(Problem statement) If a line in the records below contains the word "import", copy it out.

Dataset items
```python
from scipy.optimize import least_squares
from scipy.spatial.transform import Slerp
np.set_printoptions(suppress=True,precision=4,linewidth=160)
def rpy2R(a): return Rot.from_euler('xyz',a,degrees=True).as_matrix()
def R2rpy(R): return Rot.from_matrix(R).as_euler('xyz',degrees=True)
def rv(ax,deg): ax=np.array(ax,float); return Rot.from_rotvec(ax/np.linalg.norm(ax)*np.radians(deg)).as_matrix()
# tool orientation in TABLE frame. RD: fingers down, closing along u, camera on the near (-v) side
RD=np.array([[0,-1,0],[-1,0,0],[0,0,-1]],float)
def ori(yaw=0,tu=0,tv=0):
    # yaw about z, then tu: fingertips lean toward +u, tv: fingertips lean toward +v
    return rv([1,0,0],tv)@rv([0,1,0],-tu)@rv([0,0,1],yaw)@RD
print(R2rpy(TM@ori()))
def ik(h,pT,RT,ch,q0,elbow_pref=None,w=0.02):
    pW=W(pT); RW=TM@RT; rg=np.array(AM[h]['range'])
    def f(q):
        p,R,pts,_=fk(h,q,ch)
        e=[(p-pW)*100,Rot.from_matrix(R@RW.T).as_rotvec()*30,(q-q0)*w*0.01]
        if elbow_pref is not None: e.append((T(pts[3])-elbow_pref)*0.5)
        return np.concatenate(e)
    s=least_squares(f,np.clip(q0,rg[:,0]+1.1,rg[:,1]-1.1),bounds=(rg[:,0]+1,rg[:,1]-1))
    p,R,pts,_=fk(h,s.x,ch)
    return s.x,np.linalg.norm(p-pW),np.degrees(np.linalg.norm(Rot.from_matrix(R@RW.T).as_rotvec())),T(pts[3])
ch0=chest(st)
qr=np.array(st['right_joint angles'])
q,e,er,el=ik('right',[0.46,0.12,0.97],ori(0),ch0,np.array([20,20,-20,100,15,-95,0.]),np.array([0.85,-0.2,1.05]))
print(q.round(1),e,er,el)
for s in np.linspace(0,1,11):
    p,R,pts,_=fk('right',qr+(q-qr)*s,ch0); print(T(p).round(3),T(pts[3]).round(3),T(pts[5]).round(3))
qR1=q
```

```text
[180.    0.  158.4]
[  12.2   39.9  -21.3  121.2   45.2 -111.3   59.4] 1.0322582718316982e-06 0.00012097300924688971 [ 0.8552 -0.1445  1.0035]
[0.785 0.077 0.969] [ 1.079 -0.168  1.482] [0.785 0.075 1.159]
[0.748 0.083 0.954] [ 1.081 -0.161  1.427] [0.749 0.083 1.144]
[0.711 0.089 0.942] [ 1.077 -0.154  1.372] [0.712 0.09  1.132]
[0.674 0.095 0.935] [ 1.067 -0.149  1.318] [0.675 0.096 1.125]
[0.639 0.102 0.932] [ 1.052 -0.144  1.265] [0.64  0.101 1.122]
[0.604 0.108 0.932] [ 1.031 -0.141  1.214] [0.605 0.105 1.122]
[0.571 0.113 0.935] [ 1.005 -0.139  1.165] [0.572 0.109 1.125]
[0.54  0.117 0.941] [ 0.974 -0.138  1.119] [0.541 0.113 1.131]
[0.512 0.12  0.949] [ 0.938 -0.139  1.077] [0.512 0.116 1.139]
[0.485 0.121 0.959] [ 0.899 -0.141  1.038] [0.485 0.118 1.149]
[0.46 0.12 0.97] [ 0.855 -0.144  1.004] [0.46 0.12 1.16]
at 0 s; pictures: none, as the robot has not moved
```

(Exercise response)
from scipy.optimize import least_squares
from scipy.spatial.transform import Slerp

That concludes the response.